Pram sangat menanti datangnya hari di mana Kakaknya itu akan menyesali ucapannya.

▪🌻🌻🌻▪

"Ayah."

Pram menoleh, mendapati April yang entah sejak kapan ada di belakangnya, duduk di teras sambil menatap ke arahnya. Buru-buru Pram mematikan rokoknya dengan menekannya pada pembatas pagar, lalu membuangnya ke sembarang arah.

"April ganggu ya?"

"Enggak kok, Pril. Kamu kenapa belum tidur? Besok sekolah, nanti kesiangan."

Pram yang tadinya sedang duduk di pembatas belakang rumah, kini turun. Berjalan menghampiri April kemudian duduk di sebelah gadis itu.

"Kan ada Ayah yang bangunin April."

Pram terkekeh pelan, lalu terdiam sebentar.

"April... tidak membenci Ayah?"

"Oho! Pertanyaan apa itu?"

"Soal tadi---

"April tidak penasaran."

Pram terdiam. April juga tak mengatakan apa-apa lagi. Sejenak suasana menjadi hening. Hingga...

"Ayah,"

"Hm?"

Pram menoleh, mendapati April yang sedang menatapnya sambil tersenyum manis.

"Terimakasih."

"Untuk?"

"Sudah mengizinkan April untuk memanggil Ayah. Sudah mau merawat April selama ini. Meski April belum menjadi anak yang baik, Ayah harus tahu... April sangat menyayangi Ayah. Dan April cuma butuh Ayah."

Mendengar penuturan April membuat hati Pram menghangat, tetapi juga merasa sedih di waktu bersamaan.

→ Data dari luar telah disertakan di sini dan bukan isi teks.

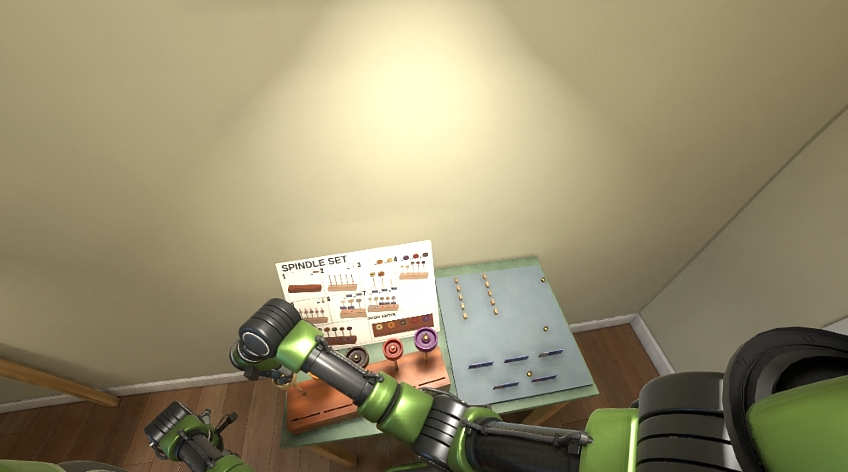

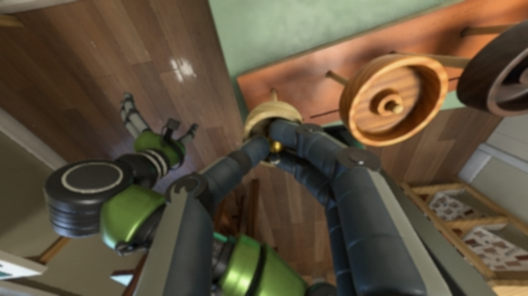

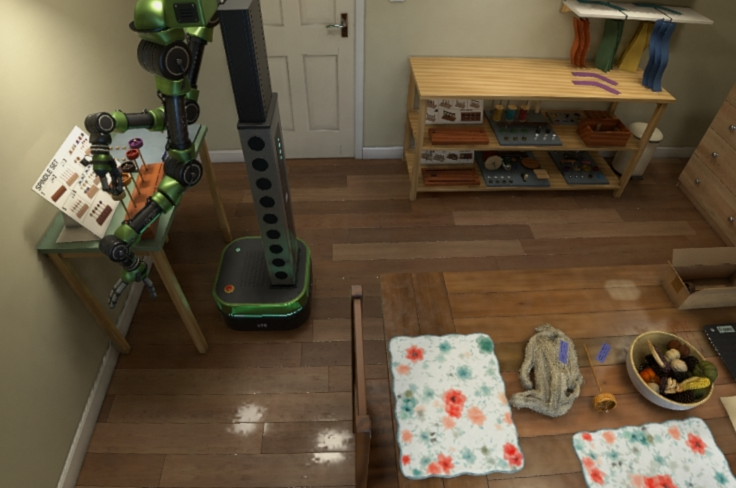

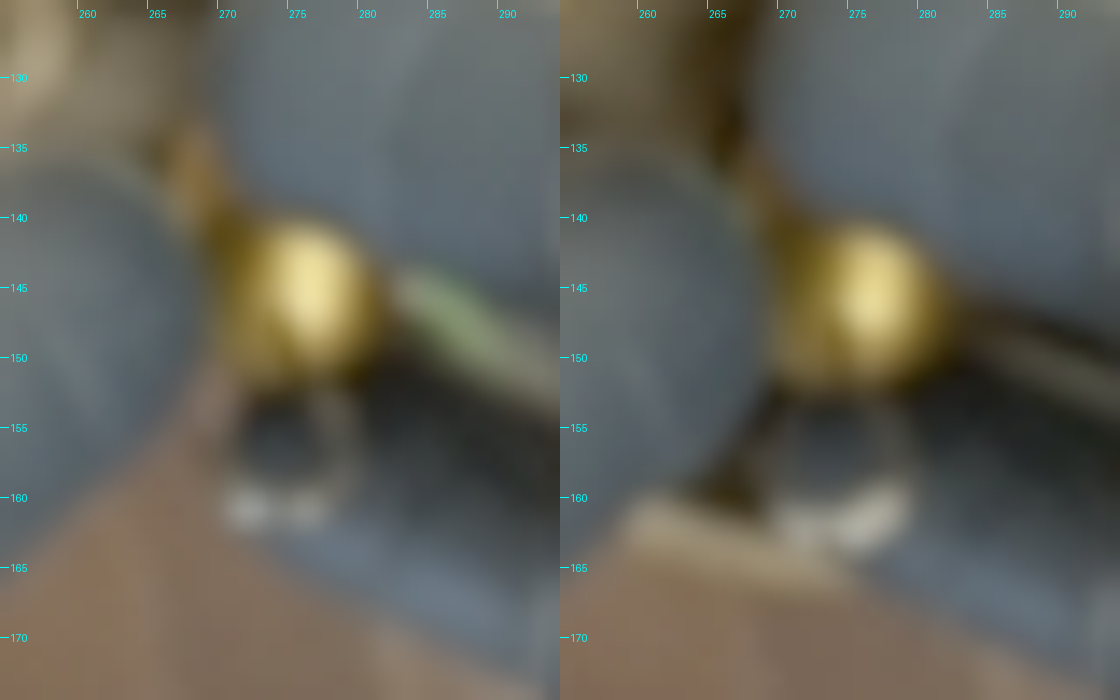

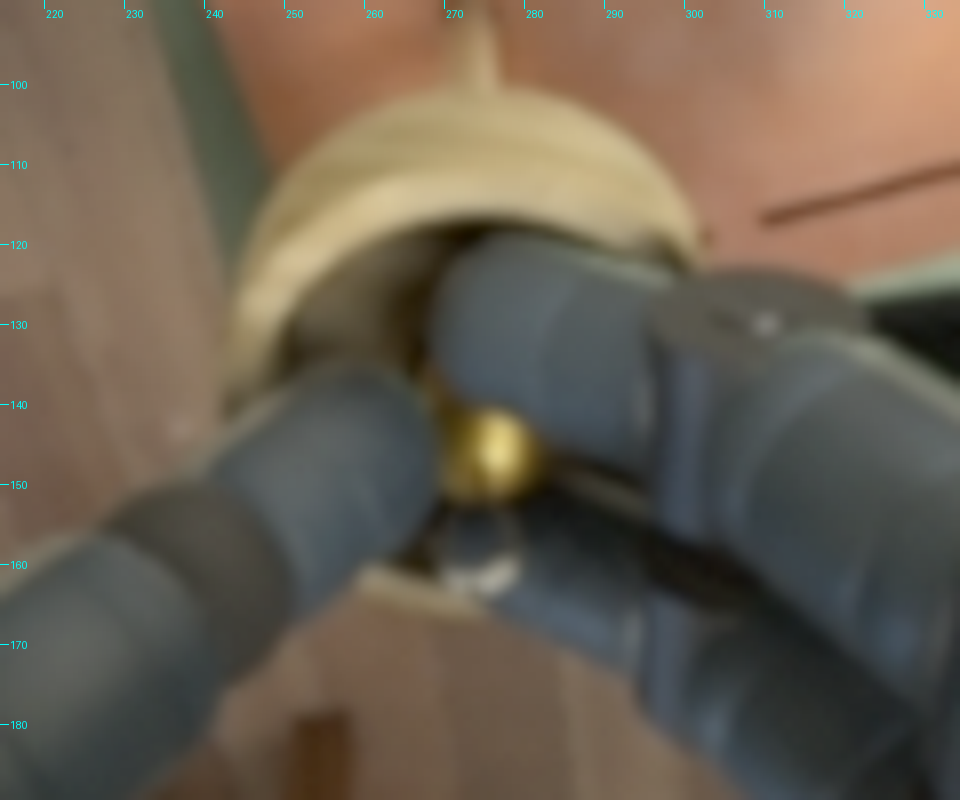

"Tapi, pria tadi... dia adalah Papa kandung April. April juga masih memiliki Mama, juga Kakak yang sedang menanti April. Mereka semua merindukan April."

April tak merespon.

"Bisa jadi, besok atau lusa... mereka pasti akan membawa April."

"April tidak mau!"

"April, Ayah minta maaf---

Perkataan Pram terpotong ketika April tiba-tiba memeluknya.

"April cuma butuh Ayah. April nggak mau yang lain. Jangan tinggalin April!"

Pram terpaku mendengar perkataan April. Selama ini yang biasa Pram dengar adalah kalimat perpisahan, permintaan maaf, hingga berakhir dia yang ditinggalkan.

Selamat tinggal, Pram.

"Jangan tinggalin April, Yah... April cuma butuh Ayah."

Pram tidak mampu menahan air matanya, lalu pria itu membalas pelukan April.

Pram sangat tahu bagaimana rasanya ditinggalkan. Jadi... bisakah kali ini dia bersikap egois?